Why this conversion matters in chemistry

Tablet-dose continuity across formulation history is one of the everyday contexts. The classic aspirin tablet at 325 mg traces back to a 5-grain historical dose: 5 × 64.79891 mg/grain = 323.99 mg, rounded to 325 mg in modern labelling. Worth doing carefully when reconciling a grain-stated 1950s monograph against the mg-stated current label. The constant of 0.015432 grains per mg is exact through 1 grain = 64.79891 mg, set by the international avoirdupois pound definition. The grain survives mostly in legacy pharmacy references and some compounding contexts.

Formula

grains = mg × 0.015432

Worked Examples

64.799 mg = 1 gr

One grain in mg — the conversion anchor in reverse.

325 mg = 5.015 gr

Modern aspirin tablet — the historical 5-grain dose carried forward.

1000 mg = 15.432 gr

One gram in grains — useful as a quick scale check.

500 mg = 7.716 gr

500 mg capsule — about a 7.5-grain historical equivalent.

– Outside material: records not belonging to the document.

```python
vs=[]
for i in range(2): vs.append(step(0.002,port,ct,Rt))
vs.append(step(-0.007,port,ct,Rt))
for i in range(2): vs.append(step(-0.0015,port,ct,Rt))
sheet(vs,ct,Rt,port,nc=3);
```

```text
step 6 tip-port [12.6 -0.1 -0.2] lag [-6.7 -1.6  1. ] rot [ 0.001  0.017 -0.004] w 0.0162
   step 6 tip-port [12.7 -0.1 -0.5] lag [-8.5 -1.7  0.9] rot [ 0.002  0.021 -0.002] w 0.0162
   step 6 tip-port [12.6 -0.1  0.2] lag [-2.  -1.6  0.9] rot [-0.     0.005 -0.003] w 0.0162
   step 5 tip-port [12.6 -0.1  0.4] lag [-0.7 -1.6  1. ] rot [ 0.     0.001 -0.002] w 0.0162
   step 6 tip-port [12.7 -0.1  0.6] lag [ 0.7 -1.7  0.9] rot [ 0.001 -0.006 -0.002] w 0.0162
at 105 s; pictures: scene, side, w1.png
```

Frequently Asked Questions

How do I convert mg to grains?
Multiply by 0.015432, or equivalently divide by 64.799. So 325 mg becomes 5.015 grains. The factor is exact through the international avoirdupois pound definition.
Is the grain used in modern pharmacy?
Rarely. Modern pharmacy stays in mg and g exclusively. The grain survives in older formulary references and some traditional compounding contexts, where the conversion is the bridge to current pharmacopoeial dose specifications.
What's a useful mental anchor?
1 grain ≈ 65 mg, close enough for any quick scale check between historical and modern doses. Classic aspirin was 5 grains = 325 mg under the modern conversion. The approximation works for most historical-reference interpretation.